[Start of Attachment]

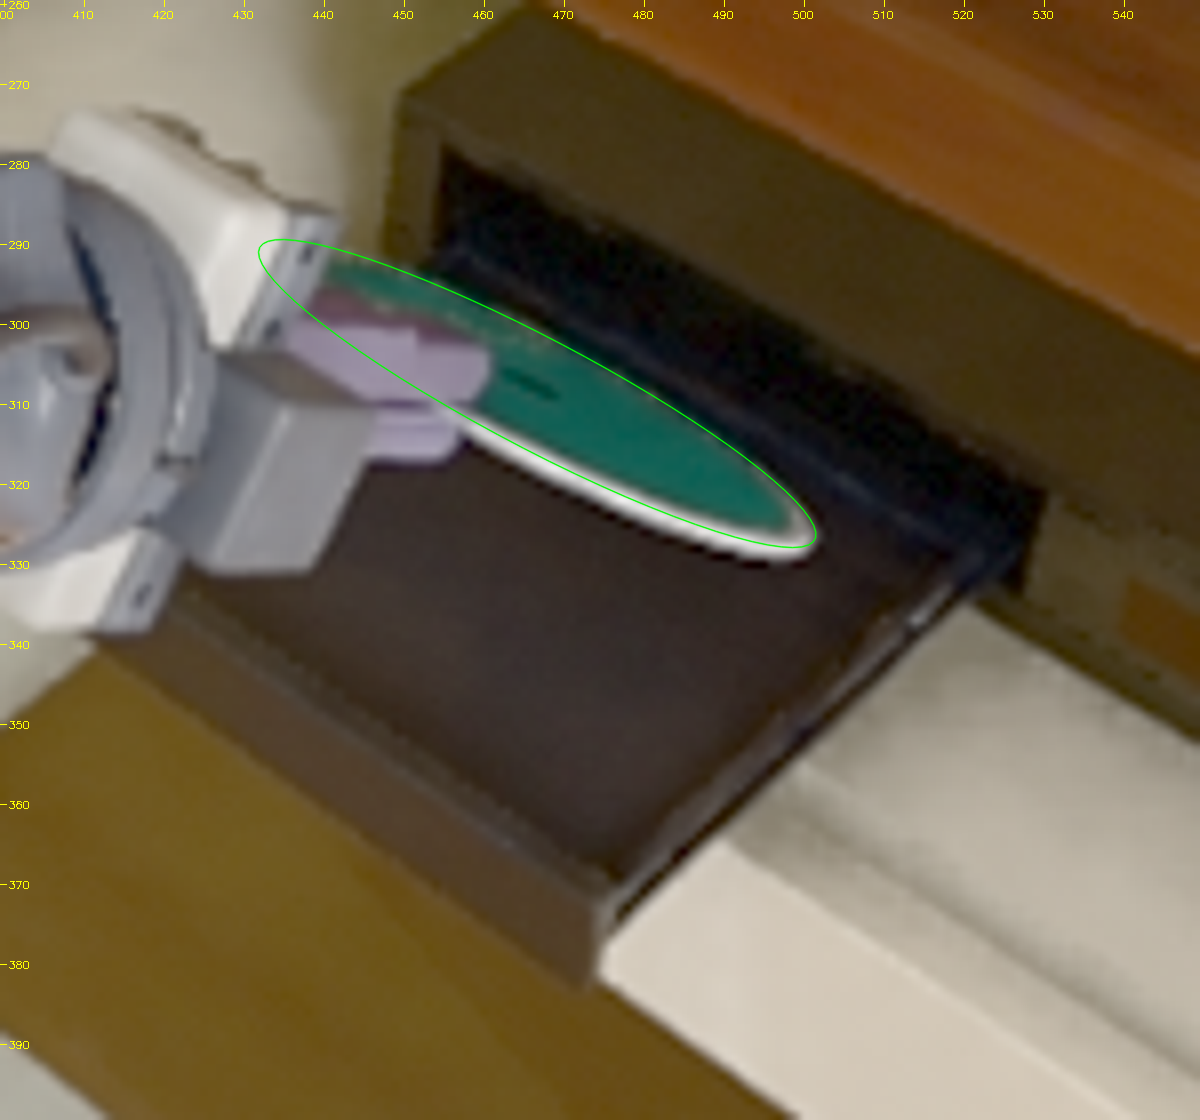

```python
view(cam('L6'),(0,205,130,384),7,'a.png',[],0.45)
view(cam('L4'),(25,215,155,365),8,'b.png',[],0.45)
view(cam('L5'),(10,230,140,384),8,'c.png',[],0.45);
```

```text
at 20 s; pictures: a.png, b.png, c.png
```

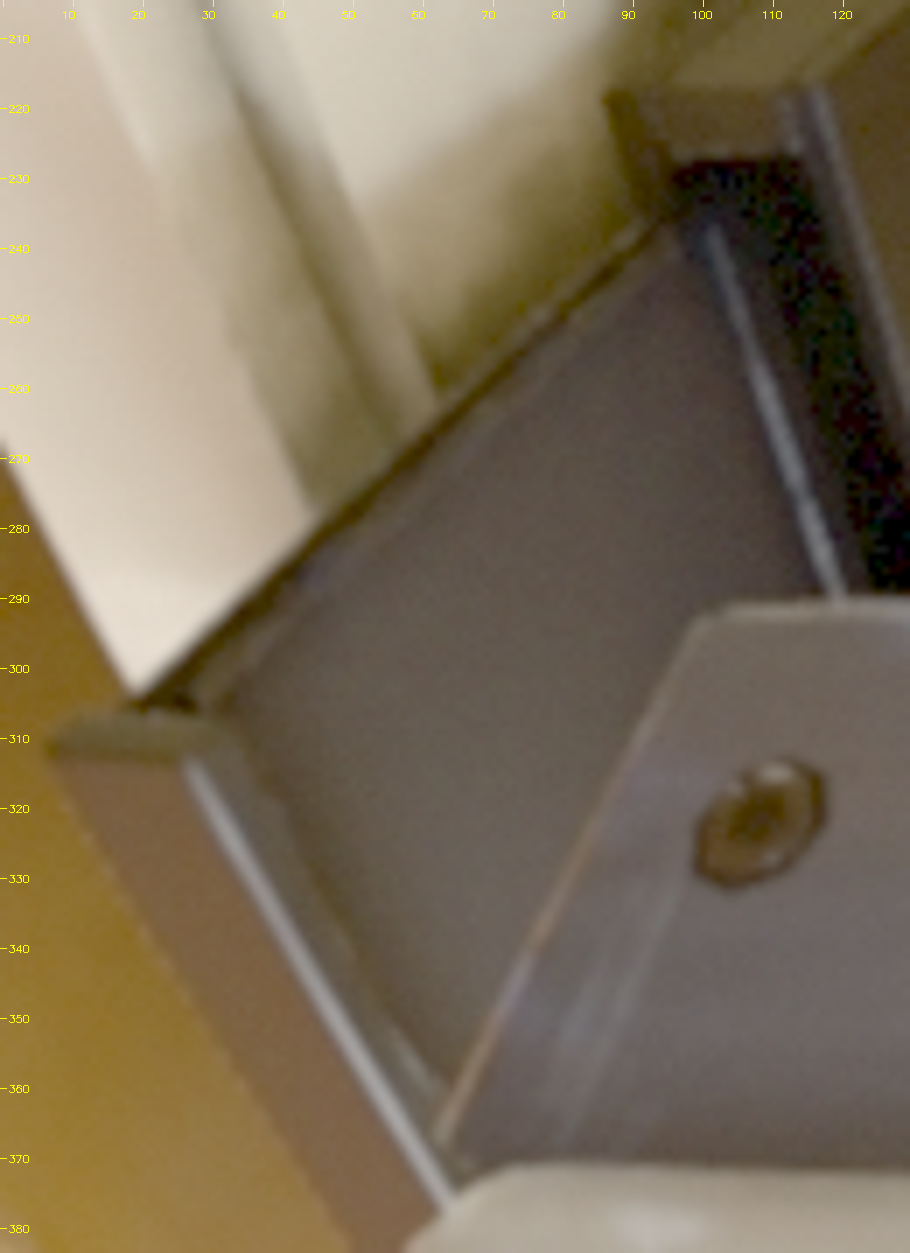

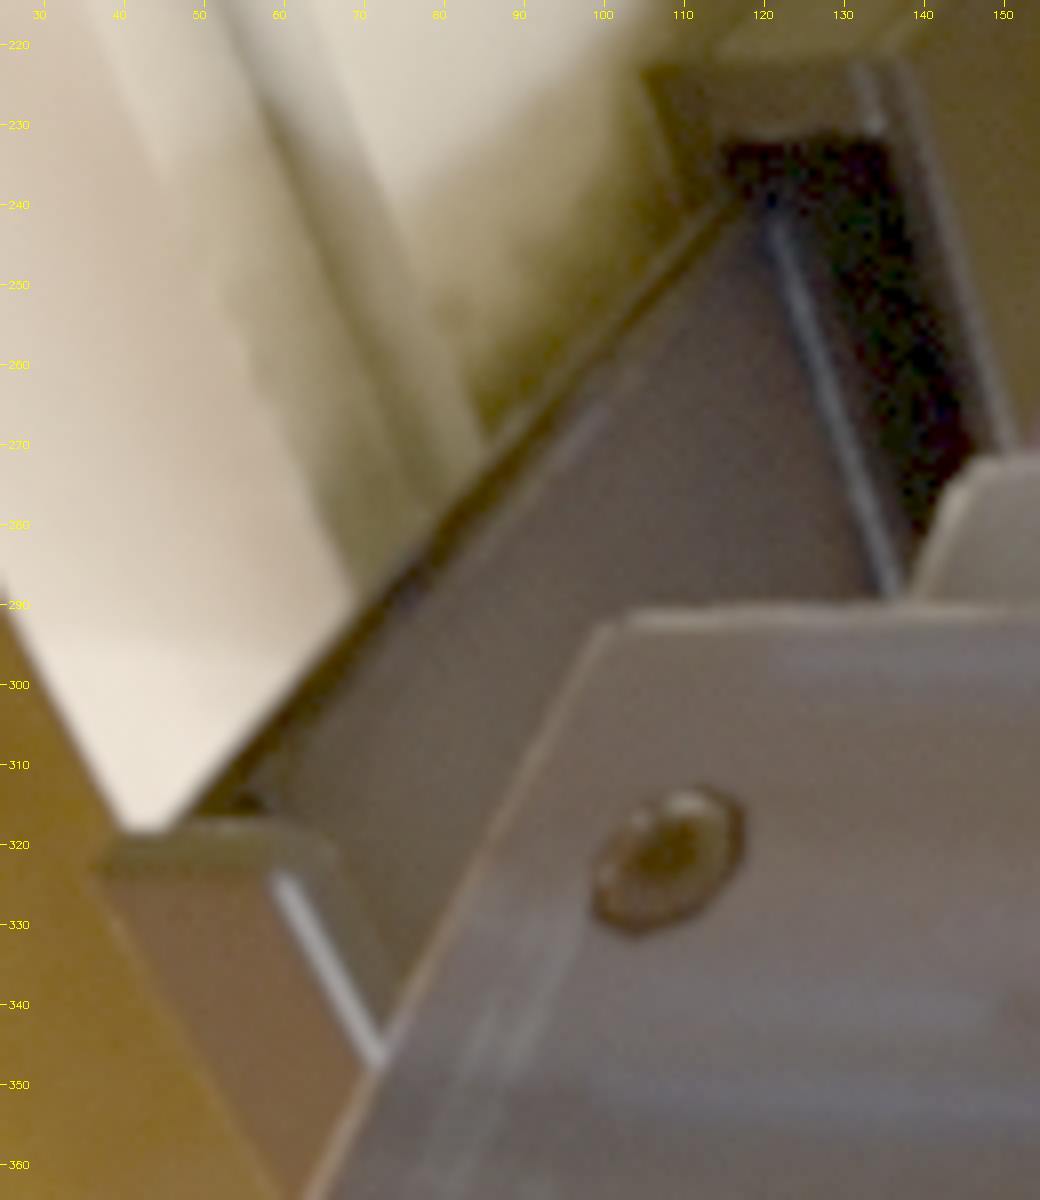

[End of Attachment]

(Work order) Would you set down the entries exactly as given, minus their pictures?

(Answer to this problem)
```python
view(cam('L6'),(0,205,130,384),7,'a.png',[],0.45)
view(cam('L4'),(25,215,155,365),8,'b.png',[],0.45)
view(cam('L5'),(10,230,140,384),8,'c.png',[],0.45);
```

```text
at 20 s; pictures: a.png, b.png, c.png
```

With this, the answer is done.